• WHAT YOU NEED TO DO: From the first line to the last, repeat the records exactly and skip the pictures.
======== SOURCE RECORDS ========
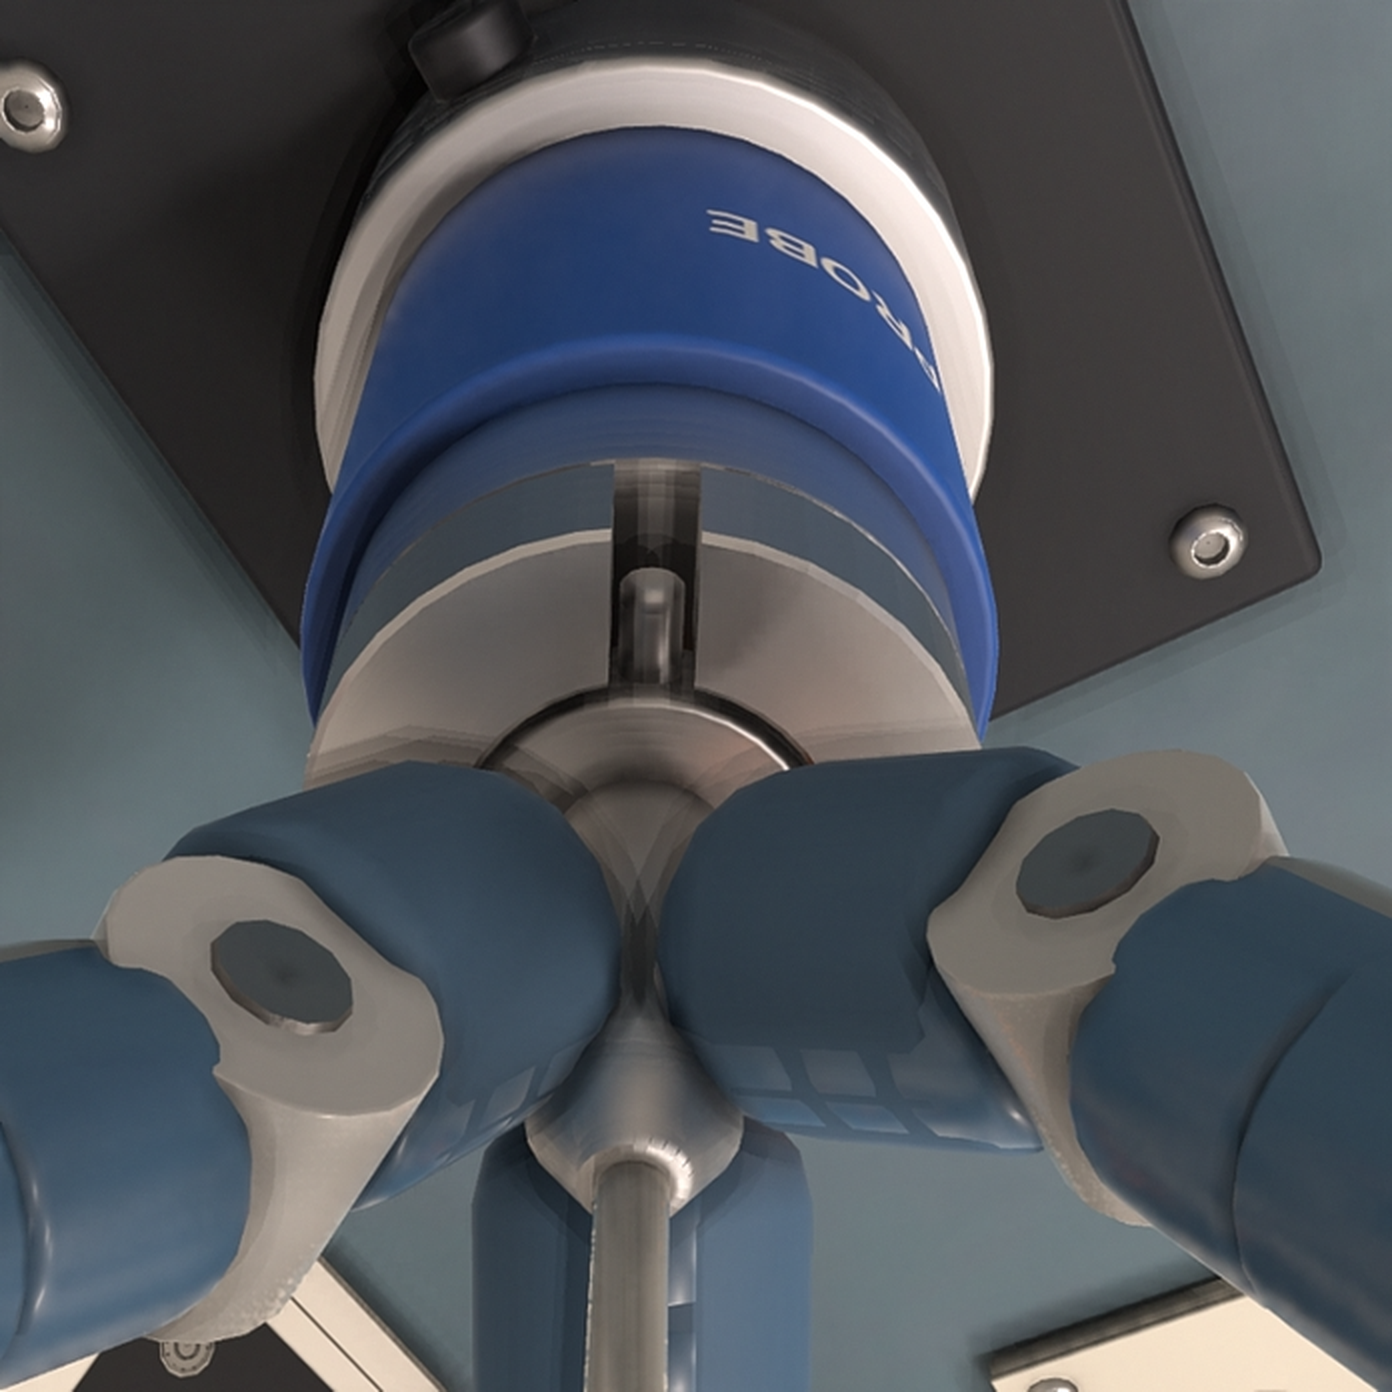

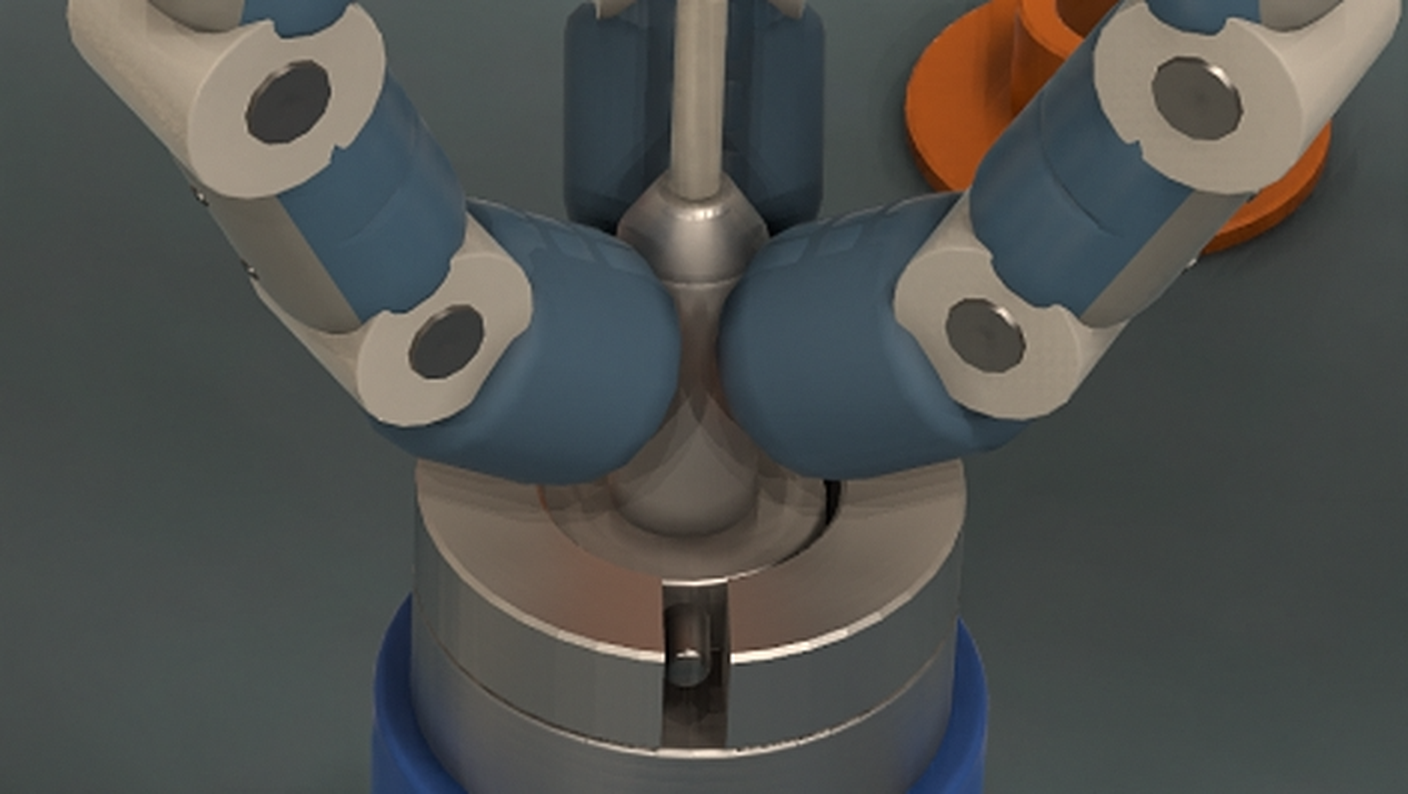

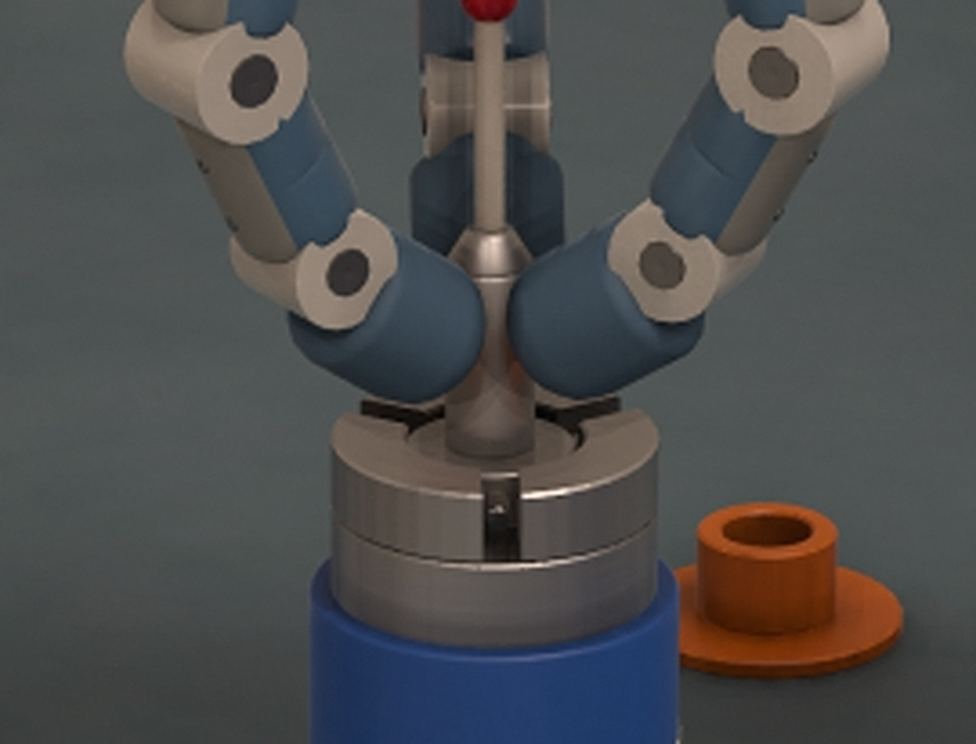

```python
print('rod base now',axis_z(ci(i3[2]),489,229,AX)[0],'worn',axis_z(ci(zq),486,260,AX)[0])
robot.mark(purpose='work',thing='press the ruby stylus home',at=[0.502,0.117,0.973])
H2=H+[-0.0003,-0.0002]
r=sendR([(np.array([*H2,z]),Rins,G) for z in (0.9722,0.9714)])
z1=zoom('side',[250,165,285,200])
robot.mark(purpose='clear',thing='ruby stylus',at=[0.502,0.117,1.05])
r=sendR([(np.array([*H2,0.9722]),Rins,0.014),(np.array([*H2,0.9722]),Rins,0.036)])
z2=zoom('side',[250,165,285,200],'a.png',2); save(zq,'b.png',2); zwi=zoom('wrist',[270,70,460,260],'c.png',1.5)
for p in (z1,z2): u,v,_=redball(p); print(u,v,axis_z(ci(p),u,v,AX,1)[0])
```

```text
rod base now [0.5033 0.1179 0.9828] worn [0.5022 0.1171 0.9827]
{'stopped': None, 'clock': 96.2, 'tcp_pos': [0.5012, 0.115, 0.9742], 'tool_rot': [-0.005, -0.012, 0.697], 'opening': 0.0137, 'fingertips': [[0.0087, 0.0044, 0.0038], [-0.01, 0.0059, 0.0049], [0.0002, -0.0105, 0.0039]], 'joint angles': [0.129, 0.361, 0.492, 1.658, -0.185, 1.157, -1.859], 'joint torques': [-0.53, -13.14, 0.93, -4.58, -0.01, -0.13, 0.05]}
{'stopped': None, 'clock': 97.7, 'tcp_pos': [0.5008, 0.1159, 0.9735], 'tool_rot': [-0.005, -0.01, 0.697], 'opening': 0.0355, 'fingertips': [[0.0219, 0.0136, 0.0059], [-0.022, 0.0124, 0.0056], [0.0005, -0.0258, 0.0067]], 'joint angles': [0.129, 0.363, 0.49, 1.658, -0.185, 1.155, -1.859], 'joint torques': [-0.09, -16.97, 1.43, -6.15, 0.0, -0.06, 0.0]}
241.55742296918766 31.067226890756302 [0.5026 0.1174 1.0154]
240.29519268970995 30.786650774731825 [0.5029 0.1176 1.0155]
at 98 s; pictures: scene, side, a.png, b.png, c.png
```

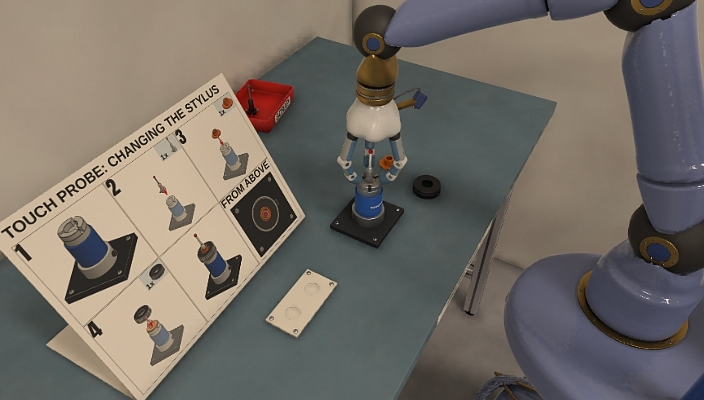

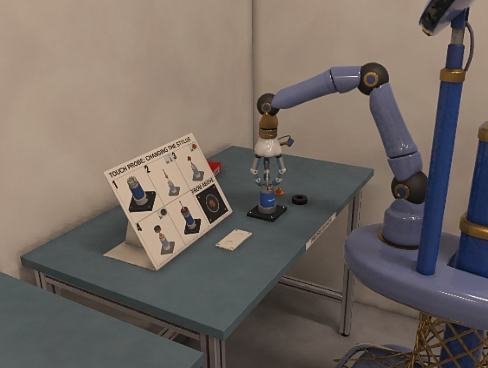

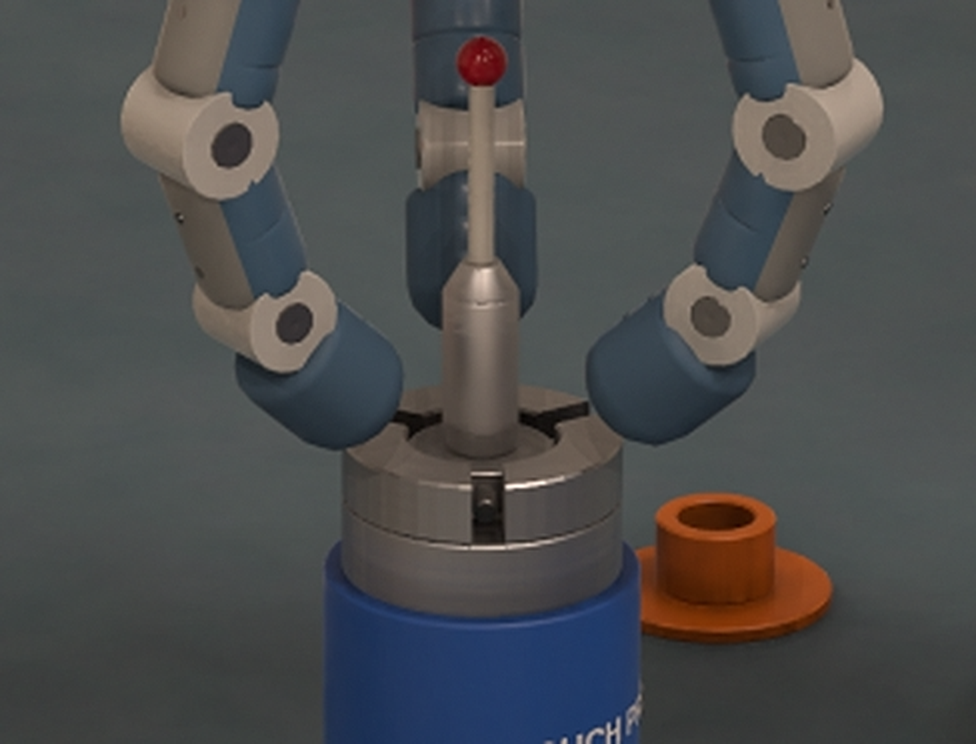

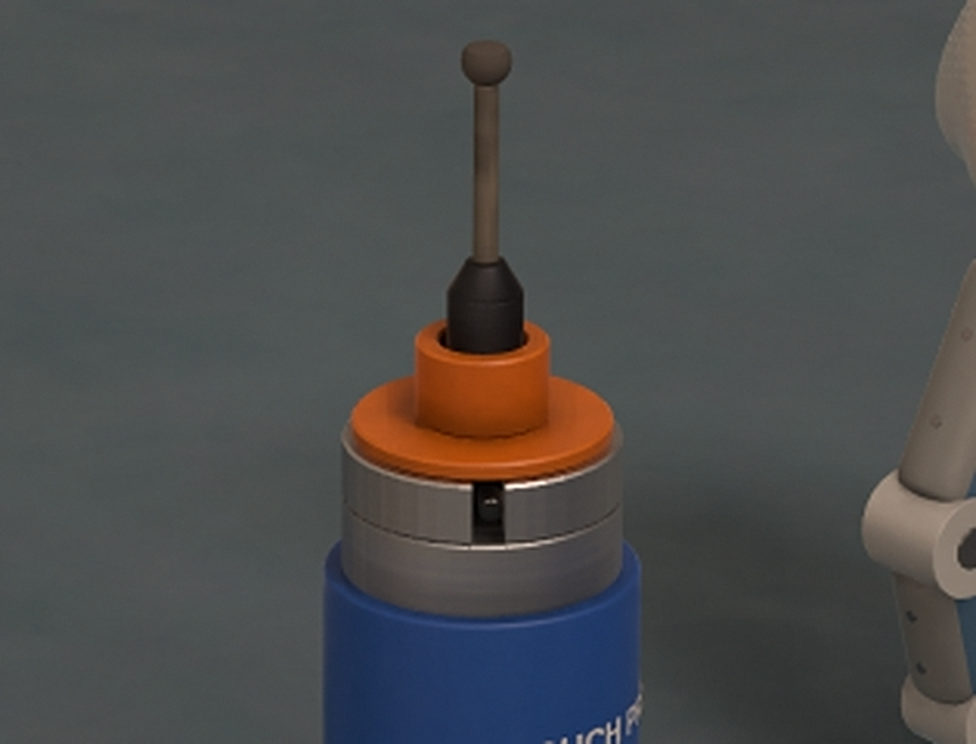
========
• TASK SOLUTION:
```python
print('rod base now',axis_z(ci(i3[2]),489,229,AX)[0],'worn',axis_z(ci(zq),486,260,AX)[0])
robot.mark(purpose='work',thing='press the ruby stylus home',at=[0.502,0.117,0.973])
H2=H+[-0.0003,-0.0002]
r=sendR([(np.array([*H2,z]),Rins,G) for z in (0.9722,0.9714)])
z1=zoom('side',[250,165,285,200])
robot.mark(purpose='clear',thing='ruby stylus',at=[0.502,0.117,1.05])
r=sendR([(np.array([*H2,0.9722]),Rins,0.014),(np.array([*H2,0.9722]),Rins,0.036)])
z2=zoom('side',[250,165,285,200],'a.png',2); save(zq,'b.png',2); zwi=zoom('wrist',[270,70,460,260],'c.png',1.5)
for p in (z1,z2): u,v,_=redball(p); print(u,v,axis_z(ci(p),u,v,AX,1)[0])
```

```text
rod base now [0.5033 0.1179 0.9828] worn [0.5022 0.1171 0.9827]
{'stopped': None, 'clock': 96.2, 'tcp_pos': [0.5012, 0.115, 0.9742], 'tool_rot': [-0.005, -0.012, 0.697], 'opening': 0.0137, 'fingertips': [[0.0087, 0.0044, 0.0038], [-0.01, 0.0059, 0.0049], [0.0002, -0.0105, 0.0039]], 'joint angles': [0.129, 0.361, 0.492, 1.658, -0.185, 1.157, -1.859], 'joint torques': [-0.53, -13.14, 0.93, -4.58, -0.01, -0.13, 0.05]}
{'stopped': None, 'clock': 97.7, 'tcp_pos': [0.5008, 0.1159, 0.9735], 'tool_rot': [-0.005, -0.01, 0.697], 'opening': 0.0355, 'fingertips': [[0.0219, 0.0136, 0.0059], [-0.022, 0.0124, 0.0056], [0.0005, -0.0258, 0.0067]], 'joint angles': [0.129, 0.363, 0.49, 1.658, -0.185, 1.155, -1.859], 'joint torques': [-0.09, -16.97, 1.43, -6.15, 0.0, -0.06, 0.0]}
241.55742296918766 31.067226890756302 [0.5026 0.1174 1.0154]
240.29519268970995 30.786650774731825 [0.5029 0.1176 1.0155]
at 98 s; pictures: scene, side, a.png, b.png, c.png
```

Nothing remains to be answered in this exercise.